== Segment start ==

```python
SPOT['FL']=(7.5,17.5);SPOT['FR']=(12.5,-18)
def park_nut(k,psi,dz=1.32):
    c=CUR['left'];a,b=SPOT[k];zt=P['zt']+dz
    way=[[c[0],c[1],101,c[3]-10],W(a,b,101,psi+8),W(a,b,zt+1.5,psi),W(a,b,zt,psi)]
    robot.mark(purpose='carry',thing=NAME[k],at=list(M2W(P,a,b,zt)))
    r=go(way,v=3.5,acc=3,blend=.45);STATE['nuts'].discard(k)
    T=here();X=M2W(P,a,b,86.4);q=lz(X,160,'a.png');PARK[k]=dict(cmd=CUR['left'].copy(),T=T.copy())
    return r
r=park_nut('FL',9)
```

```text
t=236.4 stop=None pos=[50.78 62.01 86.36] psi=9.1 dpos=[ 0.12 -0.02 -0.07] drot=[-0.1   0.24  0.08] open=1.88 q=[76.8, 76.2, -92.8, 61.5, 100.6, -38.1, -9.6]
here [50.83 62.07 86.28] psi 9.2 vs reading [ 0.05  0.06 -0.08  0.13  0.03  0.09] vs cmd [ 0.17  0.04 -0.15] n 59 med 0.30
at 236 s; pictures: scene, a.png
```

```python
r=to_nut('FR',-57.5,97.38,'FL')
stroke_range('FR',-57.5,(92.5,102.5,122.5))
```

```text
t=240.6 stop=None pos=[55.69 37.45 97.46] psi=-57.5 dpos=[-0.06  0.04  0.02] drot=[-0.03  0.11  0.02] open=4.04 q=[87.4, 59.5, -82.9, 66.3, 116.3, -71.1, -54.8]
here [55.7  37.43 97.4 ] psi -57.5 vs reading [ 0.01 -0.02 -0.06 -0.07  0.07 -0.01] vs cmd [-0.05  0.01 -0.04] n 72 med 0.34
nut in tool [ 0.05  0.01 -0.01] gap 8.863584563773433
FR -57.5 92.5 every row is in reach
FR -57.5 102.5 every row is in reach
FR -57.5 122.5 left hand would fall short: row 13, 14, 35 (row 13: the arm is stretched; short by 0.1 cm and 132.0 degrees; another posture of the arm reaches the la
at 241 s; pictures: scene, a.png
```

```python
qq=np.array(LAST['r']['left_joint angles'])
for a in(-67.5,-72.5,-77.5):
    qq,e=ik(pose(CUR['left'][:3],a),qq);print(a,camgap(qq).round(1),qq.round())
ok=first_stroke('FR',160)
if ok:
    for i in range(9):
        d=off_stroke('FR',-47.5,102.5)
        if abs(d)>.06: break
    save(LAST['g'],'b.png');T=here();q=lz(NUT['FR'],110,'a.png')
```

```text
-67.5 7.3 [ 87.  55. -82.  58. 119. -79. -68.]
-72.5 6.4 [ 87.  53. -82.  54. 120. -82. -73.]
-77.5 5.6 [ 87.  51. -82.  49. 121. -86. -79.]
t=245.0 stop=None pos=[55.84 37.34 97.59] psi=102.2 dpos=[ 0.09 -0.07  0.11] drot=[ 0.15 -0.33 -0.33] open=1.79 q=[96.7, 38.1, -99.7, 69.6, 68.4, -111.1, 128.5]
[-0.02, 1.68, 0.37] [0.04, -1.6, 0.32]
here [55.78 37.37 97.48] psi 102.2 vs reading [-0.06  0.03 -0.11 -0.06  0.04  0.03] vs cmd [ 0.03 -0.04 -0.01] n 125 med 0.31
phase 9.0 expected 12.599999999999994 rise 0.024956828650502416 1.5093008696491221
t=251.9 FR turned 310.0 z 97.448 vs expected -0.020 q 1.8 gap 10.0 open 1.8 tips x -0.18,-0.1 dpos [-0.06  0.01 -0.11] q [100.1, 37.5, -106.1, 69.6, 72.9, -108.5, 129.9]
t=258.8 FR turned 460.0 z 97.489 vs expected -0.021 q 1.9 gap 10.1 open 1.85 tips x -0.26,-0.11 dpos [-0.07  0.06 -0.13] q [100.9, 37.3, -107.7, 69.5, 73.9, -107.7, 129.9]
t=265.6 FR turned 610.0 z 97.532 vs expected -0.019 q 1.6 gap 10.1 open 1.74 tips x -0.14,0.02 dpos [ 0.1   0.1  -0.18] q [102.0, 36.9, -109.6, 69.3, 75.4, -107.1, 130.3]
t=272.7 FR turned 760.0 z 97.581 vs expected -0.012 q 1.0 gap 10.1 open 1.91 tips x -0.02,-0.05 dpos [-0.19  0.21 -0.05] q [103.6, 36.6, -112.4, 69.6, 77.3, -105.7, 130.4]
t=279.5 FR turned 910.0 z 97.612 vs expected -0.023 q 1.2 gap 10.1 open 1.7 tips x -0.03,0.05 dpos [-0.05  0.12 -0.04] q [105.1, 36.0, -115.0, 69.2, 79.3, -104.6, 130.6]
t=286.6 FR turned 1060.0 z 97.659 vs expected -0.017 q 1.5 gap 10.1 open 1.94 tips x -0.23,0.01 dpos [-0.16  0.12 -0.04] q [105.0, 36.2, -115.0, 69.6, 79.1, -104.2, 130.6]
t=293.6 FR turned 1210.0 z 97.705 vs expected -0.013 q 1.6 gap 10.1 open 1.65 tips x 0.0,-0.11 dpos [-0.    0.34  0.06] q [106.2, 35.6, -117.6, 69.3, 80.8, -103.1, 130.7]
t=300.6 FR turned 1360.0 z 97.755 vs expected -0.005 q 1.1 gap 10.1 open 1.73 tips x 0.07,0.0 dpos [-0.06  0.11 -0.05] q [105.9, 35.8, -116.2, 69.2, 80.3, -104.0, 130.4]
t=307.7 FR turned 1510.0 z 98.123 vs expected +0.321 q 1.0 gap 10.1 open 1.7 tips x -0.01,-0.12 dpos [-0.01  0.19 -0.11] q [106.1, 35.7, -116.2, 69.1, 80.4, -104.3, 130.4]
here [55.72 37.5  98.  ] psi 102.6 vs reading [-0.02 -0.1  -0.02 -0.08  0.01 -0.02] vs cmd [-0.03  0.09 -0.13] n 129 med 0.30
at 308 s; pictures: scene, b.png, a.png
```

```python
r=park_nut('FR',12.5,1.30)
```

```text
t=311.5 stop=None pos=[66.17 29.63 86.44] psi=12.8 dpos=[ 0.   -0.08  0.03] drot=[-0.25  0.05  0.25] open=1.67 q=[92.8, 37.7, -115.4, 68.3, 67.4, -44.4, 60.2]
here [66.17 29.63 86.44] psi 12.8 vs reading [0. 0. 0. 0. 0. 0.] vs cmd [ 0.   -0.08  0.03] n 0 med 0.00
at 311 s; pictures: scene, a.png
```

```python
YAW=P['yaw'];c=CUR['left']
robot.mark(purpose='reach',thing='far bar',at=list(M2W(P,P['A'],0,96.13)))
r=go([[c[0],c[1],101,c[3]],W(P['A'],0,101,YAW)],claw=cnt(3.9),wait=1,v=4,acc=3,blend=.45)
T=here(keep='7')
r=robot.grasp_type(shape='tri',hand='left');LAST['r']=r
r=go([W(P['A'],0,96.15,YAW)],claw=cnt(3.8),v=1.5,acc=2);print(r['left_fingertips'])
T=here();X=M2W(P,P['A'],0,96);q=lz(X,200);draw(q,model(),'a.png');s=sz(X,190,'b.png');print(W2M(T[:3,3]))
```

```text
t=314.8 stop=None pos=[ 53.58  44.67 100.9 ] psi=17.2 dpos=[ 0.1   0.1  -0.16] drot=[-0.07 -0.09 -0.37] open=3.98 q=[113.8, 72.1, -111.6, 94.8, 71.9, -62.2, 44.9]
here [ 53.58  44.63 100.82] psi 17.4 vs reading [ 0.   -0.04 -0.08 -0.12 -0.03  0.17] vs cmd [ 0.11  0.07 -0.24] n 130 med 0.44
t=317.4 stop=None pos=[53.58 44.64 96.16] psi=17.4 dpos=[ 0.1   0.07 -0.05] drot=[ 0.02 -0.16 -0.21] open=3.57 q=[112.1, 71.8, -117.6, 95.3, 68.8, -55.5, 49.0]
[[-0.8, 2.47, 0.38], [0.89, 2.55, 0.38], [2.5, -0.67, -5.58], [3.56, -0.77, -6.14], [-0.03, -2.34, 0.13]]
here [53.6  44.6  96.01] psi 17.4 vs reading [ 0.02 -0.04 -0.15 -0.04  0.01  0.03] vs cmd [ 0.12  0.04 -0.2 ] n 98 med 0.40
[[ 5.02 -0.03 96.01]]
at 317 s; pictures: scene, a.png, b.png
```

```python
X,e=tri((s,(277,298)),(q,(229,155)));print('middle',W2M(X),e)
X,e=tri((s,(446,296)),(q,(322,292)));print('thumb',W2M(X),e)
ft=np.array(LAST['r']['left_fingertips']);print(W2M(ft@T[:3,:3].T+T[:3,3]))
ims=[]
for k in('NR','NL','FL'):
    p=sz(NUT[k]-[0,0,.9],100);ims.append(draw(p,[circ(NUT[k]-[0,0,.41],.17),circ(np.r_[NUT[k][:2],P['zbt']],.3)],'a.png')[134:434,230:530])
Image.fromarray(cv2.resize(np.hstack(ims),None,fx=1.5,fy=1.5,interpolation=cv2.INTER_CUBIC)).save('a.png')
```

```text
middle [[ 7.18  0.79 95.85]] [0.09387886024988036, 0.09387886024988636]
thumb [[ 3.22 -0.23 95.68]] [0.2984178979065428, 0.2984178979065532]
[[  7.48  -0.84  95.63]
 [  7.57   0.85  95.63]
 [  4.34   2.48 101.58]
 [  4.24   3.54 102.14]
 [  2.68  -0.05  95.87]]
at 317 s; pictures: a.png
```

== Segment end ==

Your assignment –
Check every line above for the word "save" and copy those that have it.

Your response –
    save(LAST['g'],'b.png');T=here();q=lz(NUT['FR'],110,'a.png')
Image.fromarray(cv2.resize(np.hstack(ims),None,fx=1.5,fy=1.5,interpolation=cv2.INTER_CUBIC)).save('a.png')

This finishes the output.